You would need to add a continuation to all of the tasks, 1-4, with the error handling case to allow an error in any of them to call that function.
For convenience you could create a method to add the same continuation to a collection of tasks. Here's one (feel free to add others for the other overloads of ContinueWith as needed):
public static IEnumerable<Task> ContinueWith(this IEnumerable<Task> tasks
, Action<Task> continuation, TaskContinuationOptions options)
{
return tasks.Select(task => task.ContinueWith(continuation, options))

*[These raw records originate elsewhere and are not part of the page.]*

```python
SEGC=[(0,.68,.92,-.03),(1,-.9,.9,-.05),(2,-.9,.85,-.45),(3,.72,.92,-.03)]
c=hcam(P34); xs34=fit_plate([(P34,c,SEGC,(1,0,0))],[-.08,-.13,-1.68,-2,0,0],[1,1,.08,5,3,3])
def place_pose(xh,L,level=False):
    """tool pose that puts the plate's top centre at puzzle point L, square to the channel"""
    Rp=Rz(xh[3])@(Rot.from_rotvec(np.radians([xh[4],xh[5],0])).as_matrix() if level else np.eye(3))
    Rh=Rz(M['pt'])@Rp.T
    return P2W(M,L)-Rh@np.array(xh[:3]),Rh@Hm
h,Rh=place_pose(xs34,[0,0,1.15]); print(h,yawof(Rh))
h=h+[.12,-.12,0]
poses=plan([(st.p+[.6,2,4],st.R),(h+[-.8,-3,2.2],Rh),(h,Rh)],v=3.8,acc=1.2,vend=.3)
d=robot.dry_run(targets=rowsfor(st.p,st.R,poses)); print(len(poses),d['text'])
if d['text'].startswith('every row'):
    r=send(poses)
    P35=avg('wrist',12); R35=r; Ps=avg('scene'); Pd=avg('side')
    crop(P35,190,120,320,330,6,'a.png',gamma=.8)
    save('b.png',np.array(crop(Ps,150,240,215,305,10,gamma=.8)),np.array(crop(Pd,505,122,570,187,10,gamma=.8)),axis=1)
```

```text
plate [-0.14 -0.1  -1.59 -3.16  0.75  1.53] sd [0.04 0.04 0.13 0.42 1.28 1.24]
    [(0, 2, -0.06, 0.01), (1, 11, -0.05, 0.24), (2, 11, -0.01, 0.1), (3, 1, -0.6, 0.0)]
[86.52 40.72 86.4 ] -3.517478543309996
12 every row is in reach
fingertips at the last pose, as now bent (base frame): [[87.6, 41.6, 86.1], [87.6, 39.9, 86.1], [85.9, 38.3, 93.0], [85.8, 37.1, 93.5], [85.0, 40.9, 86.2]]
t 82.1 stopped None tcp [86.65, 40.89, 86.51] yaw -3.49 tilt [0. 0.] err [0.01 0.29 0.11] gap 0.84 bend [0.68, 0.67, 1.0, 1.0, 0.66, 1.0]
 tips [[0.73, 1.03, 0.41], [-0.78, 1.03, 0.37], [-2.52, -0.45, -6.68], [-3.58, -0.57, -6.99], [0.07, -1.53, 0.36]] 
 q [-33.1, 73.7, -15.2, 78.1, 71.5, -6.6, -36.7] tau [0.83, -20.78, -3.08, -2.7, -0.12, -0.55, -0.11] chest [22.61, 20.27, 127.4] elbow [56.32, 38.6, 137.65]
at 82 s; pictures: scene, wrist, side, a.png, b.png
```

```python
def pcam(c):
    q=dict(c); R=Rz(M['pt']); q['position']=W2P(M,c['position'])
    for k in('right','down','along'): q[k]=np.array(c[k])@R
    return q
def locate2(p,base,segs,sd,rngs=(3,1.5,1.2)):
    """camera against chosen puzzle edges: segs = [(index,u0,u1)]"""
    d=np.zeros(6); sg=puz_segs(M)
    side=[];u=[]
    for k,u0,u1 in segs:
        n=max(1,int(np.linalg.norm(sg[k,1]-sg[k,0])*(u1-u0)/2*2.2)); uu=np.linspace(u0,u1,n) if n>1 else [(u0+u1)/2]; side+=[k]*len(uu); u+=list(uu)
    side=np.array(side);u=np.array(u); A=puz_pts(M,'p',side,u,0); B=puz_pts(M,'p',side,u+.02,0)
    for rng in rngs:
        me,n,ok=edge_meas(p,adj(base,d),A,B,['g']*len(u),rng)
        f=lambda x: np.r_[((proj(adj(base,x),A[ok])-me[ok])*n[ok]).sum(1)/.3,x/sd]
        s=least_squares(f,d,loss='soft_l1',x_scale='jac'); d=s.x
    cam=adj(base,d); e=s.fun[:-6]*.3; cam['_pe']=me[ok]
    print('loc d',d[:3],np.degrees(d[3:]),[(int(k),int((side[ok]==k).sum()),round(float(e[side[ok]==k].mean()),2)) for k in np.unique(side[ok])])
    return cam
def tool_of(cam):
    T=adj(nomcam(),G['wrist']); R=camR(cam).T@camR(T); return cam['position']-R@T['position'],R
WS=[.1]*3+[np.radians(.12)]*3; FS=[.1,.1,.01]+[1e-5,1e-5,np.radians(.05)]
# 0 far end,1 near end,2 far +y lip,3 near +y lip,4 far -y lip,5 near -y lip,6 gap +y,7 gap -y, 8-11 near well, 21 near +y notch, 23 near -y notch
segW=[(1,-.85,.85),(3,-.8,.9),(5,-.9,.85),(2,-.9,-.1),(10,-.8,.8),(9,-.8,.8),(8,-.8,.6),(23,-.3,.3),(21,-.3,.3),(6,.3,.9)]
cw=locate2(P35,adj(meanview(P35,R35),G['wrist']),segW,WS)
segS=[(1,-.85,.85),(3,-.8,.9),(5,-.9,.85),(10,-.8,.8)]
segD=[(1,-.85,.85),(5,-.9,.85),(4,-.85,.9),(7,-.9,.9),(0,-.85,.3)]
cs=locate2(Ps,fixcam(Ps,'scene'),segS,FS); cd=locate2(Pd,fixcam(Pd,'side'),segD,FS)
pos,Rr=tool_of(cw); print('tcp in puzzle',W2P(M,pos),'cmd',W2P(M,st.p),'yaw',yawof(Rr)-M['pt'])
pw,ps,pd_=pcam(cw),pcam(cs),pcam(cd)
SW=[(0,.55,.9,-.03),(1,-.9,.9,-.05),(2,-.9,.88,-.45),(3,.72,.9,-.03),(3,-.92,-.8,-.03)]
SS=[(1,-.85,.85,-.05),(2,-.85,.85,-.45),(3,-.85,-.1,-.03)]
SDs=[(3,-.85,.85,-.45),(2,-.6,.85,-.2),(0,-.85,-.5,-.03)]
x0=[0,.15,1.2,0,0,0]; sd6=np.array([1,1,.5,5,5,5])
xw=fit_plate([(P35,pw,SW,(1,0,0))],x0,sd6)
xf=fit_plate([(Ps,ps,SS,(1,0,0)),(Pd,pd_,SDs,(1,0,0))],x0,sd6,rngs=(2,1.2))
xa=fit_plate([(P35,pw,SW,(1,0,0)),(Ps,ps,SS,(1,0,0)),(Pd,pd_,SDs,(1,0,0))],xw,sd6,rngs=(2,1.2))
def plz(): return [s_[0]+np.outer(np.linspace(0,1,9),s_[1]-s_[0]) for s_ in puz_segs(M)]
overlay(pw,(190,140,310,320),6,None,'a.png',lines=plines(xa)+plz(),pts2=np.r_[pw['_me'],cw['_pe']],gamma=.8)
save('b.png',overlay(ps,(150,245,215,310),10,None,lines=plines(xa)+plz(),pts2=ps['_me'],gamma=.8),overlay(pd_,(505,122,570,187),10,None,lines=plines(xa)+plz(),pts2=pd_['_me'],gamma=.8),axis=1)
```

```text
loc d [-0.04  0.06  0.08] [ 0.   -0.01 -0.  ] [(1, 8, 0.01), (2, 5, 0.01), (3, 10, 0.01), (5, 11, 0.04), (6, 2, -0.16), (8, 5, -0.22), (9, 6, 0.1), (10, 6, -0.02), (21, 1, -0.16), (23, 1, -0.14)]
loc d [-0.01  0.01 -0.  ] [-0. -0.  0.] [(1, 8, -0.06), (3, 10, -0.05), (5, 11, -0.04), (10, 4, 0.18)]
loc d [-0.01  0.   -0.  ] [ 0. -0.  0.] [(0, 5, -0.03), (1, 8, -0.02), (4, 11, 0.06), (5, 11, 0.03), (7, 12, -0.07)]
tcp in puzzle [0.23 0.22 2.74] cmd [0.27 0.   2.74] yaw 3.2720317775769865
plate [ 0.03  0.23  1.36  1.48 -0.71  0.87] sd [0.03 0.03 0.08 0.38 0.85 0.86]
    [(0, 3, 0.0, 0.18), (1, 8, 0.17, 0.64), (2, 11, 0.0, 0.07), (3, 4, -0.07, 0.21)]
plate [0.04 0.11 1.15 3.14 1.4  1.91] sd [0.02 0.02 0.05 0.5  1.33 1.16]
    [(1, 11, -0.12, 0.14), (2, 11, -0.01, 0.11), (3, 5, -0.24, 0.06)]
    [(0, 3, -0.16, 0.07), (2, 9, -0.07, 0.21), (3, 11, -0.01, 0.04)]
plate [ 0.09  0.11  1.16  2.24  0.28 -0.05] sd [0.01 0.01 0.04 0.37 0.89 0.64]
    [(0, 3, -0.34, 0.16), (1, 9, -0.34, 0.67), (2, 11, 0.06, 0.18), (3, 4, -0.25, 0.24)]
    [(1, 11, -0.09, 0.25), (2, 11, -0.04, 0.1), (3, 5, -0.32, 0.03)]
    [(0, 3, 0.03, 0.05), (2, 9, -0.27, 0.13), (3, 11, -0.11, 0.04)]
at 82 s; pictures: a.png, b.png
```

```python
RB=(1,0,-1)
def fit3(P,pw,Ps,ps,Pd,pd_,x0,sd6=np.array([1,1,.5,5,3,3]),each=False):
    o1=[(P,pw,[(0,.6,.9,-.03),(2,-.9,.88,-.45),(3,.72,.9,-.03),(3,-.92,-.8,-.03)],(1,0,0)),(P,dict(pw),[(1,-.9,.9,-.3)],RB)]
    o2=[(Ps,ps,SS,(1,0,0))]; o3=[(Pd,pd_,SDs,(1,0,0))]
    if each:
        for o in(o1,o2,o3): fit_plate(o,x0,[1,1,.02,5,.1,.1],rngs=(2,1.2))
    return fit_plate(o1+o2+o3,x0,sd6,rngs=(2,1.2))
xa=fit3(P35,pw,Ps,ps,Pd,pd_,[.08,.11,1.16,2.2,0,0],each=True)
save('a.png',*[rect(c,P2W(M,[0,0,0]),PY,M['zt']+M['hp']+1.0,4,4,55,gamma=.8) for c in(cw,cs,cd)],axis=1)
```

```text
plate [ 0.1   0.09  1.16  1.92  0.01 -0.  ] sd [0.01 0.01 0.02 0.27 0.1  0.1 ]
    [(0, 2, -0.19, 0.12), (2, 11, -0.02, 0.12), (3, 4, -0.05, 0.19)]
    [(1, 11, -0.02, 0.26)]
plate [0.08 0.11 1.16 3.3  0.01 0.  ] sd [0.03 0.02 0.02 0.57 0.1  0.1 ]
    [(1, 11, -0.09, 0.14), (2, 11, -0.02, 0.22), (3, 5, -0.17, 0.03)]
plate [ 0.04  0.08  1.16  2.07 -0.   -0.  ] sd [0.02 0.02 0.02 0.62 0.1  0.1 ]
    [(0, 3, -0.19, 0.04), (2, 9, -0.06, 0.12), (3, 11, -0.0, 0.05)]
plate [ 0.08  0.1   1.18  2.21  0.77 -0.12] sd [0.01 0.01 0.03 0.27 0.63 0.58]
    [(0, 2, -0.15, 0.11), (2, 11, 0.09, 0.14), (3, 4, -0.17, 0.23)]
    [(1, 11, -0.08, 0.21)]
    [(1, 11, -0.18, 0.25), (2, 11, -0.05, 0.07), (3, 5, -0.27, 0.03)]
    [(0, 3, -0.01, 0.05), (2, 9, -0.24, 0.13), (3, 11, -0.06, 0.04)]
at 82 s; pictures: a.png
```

.ToList();//important for this ToList to be here;
//we want the continuations to be added now, not when the result is iterated
}
This allows you to write:
var errorTasks = new[]{task, task2, task3, task4}
.ContinueWith(ErrorCondition, TaskContinuationOptions.NotOnRanToCompletion);
Error handling for tasks is made so much easier in C# 5.0 with async methods though. It would allow you to transform your code into this:
public static async Task Foo()
{
try
{
await Task.Run(Process1())
await Task.Run(Process2())
await Task.Run(Process3())
SuccessCondition();
}
catch (SomeExceptionType ex)
{
HandleException(ex);
}
}
This functions just as you would think it does as per your requirements, which is awesome.